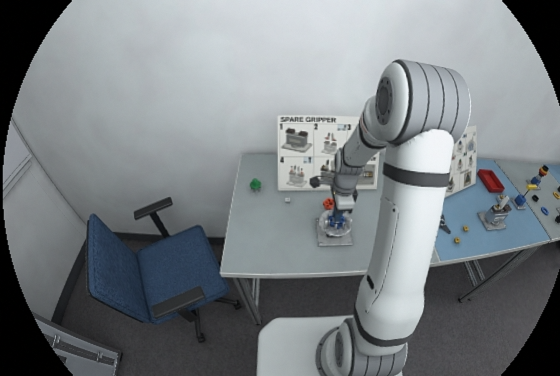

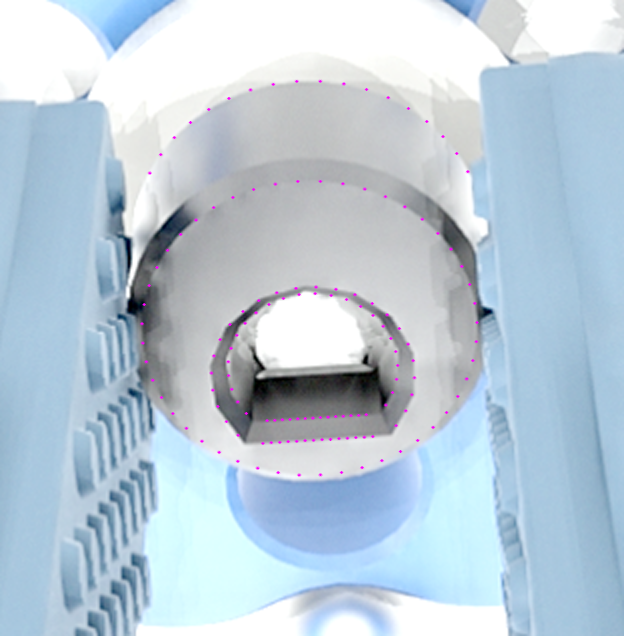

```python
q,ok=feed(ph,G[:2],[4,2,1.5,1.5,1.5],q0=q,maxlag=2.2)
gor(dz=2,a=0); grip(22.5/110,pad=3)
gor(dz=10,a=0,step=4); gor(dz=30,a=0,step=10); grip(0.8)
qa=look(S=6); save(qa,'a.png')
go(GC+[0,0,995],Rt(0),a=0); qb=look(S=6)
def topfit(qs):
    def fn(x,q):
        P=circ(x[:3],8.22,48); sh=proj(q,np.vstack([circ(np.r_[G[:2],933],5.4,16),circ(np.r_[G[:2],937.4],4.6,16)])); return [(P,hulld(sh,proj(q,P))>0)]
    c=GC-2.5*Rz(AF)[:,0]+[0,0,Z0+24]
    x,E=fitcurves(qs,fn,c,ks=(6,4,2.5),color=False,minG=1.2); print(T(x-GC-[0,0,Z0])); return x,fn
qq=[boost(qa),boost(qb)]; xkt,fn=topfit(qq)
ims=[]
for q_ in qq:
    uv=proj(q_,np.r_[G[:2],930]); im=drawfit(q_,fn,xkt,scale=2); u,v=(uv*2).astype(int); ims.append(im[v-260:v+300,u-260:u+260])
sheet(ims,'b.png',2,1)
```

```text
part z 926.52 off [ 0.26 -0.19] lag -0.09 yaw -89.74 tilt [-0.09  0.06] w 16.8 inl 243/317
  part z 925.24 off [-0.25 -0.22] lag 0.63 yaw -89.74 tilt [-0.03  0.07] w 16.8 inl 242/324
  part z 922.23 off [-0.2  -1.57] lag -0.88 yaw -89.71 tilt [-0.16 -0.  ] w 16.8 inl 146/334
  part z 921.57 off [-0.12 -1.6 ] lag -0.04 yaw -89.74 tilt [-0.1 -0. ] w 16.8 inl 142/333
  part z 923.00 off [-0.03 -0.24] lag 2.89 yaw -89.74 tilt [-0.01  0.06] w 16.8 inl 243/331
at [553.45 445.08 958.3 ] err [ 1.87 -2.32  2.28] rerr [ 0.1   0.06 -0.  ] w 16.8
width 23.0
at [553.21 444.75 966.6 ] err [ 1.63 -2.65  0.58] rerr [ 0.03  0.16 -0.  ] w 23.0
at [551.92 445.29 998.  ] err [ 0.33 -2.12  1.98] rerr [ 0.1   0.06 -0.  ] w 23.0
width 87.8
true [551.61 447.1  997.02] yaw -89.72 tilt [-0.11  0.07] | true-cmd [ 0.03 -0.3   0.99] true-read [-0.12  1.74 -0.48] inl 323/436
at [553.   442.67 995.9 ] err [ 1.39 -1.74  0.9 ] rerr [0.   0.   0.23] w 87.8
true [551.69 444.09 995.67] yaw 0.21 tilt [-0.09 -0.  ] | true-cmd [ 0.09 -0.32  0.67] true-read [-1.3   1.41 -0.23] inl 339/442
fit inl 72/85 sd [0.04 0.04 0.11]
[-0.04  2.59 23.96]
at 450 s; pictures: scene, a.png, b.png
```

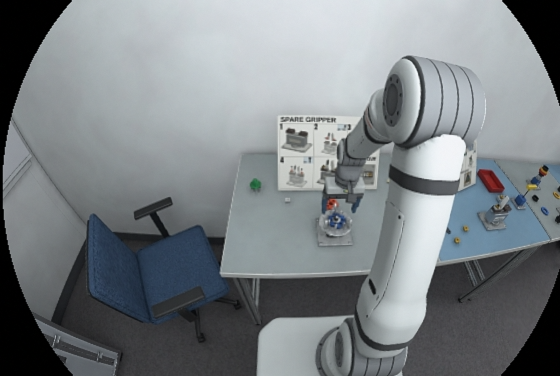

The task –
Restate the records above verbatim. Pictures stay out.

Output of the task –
```python
q,ok=feed(ph,G[:2],[4,2,1.5,1.5,1.5],q0=q,maxlag=2.2)
gor(dz=2,a=0); grip(22.5/110,pad=3)
gor(dz=10,a=0,step=4); gor(dz=30,a=0,step=10); grip(0.8)
qa=look(S=6); save(qa,'a.png')
go(GC+[0,0,995],Rt(0),a=0); qb=look(S=6)
def topfit(qs):
    def fn(x,q):
        P=circ(x[:3],8.22,48); sh=proj(q,np.vstack([circ(np.r_[G[:2],933],5.4,16),circ(np.r_[G[:2],937.4],4.6,16)])); return [(P,hulld(sh,proj(q,P))>0)]
    c=GC-2.5*Rz(AF)[:,0]+[0,0,Z0+24]
    x,E=fitcurves(qs,fn,c,ks=(6,4,2.5),color=False,minG=1.2); print(T(x-GC-[0,0,Z0])); return x,fn
qq=[boost(qa),boost(qb)]; xkt,fn=topfit(qq)
ims=[]
for q_ in qq:
    uv=proj(q_,np.r_[G[:2],930]); im=drawfit(q_,fn,xkt,scale=2); u,v=(uv*2).astype(int); ims.append(im[v-260:v+300,u-260:u+260])
sheet(ims,'b.png',2,1)
```

```text
part z 926.52 off [ 0.26 -0.19] lag -0.09 yaw -89.74 tilt [-0.09  0.06] w 16.8 inl 243/317
  part z 925.24 off [-0.25 -0.22] lag 0.63 yaw -89.74 tilt [-0.03  0.07] w 16.8 inl 242/324
  part z 922.23 off [-0.2  -1.57] lag -0.88 yaw -89.71 tilt [-0.16 -0.  ] w 16.8 inl 146/334
  part z 921.57 off [-0.12 -1.6 ] lag -0.04 yaw -89.74 tilt [-0.1 -0. ] w 16.8 inl 142/333
  part z 923.00 off [-0.03 -0.24] lag 2.89 yaw -89.74 tilt [-0.01  0.06] w 16.8 inl 243/331
at [553.45 445.08 958.3 ] err [ 1.87 -2.32  2.28] rerr [ 0.1   0.06 -0.  ] w 16.8
width 23.0
at [553.21 444.75 966.6 ] err [ 1.63 -2.65  0.58] rerr [ 0.03  0.16 -0.  ] w 23.0
at [551.92 445.29 998.  ] err [ 0.33 -2.12  1.98] rerr [ 0.1   0.06 -0.  ] w 23.0
width 87.8
true [551.61 447.1  997.02] yaw -89.72 tilt [-0.11  0.07] | true-cmd [ 0.03 -0.3   0.99] true-read [-0.12  1.74 -0.48] inl 323/436
at [553.   442.67 995.9 ] err [ 1.39 -1.74  0.9 ] rerr [0.   0.   0.23] w 87.8
true [551.69 444.09 995.67] yaw 0.21 tilt [-0.09 -0.  ] | true-cmd [ 0.09 -0.32  0.67] true-read [-1.3   1.41 -0.23] inl 339/442
fit inl 72/85 sd [0.04 0.04 0.11]
[-0.04  2.59 23.96]
at 450 s; pictures: scene, a.png, b.png
```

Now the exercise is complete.